The Organising Committee of Biosystems Engineering 2026 is delighted to present yet another keynote speaker, Dr. David Meredith.

Dr. David Meredith is a Senior Research Officer at Teagasc, Ireland’s Agriculture and Food Development Authority, where he leads the Department of AgriFood Business and Spatial Analysis. He serves as Principal Investigator for the Horizon Europe SafeHabitus project (2023-2026) and previously led the Irish RENEW2050 and BeSAFE projects, developing evidence-based interventions to improve farmer safety, occupational health, and mental wellbeing. His research examines the social and economic factors that influence farmer behaviour and safety practices, translating findings into actionable policy recommendations and practical resources for agricultural advisors and policymakers at national and EU levels. Dr. Meredith has published extensively on farm safety and rural occupational health, and currently supervises a team of PhD and Post-Doctoral researchers in these fields. He holds a PhD in Human Geography from Maynooth University and a Higher Diploma in Statistics from Trinity College Dublin, enabling him to combine rigorous quantitative analysis with applied social research to address critical safety and wellbeing challenges in agriculture.
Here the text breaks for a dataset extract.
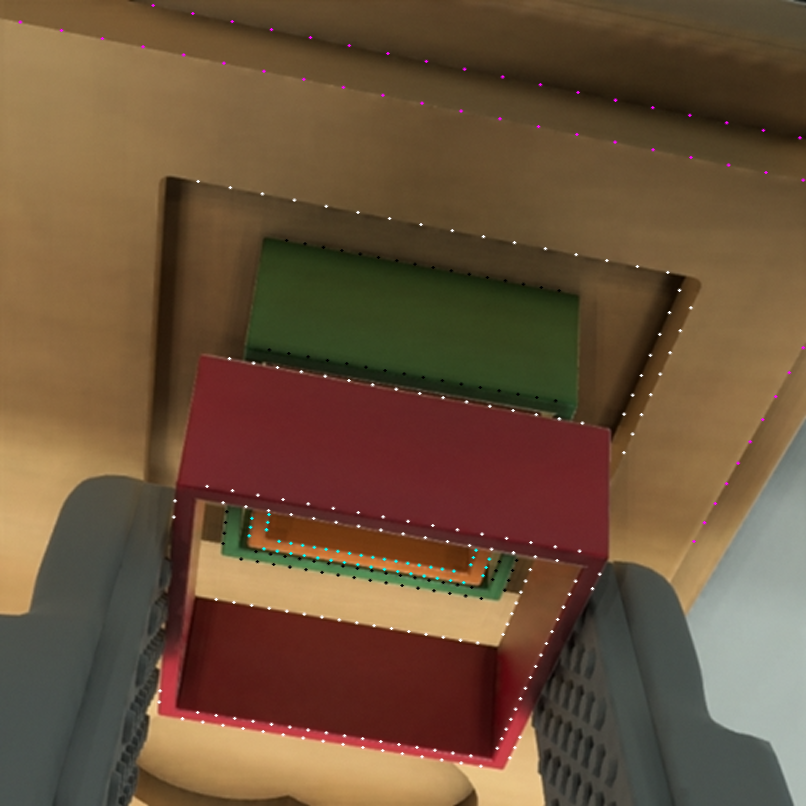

Rethinking Working Conditions and Social Sustainability in European Family Farming
Farm populations are ageing, succession rates are declining, and, in many EU countries, both farm and rural communities are contracting. Whilst environmental and economic dimensions of agricultural sustainability have received substantial attention, the social sustainability of farming systems remains comparatively underexplored. This presentation examines how working conditions—the material, temporal, and psychosocial circumstances under which agricultural labour is performed—relate to the social sustainability of family farming in Europe. Drawing on frameworks from the sociology of work, social sustainability theory, and resilience thinking, I argue that the succession crisis represents not merely the outcome of economic challenges faced by farmers, farm households and farm businesses, but a breakdown in the intergenerational reproduction of agricultural labour. Central to this breakdown is the cultural reproduction of self-exploitation: the normalisation and transmission of working practices that would be unacceptable to most if externally imposed. Young people’s reluctance to succeed to farms reflects, in part, a healthy resistance to reproducing unsustainable working conditions observed in parental generations. Using Eurofound’s job quality framework and Vallance et al.’s distinction between development and maintenance social sustainability, I demonstrate how different dimensions of working conditions serve different sustainability functions. Foundational dimensions (earnings, physical environment, working time) ensure farming meets basic needs, whilst distinctive dimensions (autonomy, skills, social environment) preserve what makes farming worth maintaining culturally. Both are necessary, yet maintenance sustainability may paradoxically require transforming—not merely preserving—what gets reproduced intergenerationally. The keynote concludes by reframing policy interventions addressing working conditions as investments in the social reproduction of European agriculture, proposing research priorities and integrated policy approaches spanning income support, technological investment, rural services, and cultural change initiatives.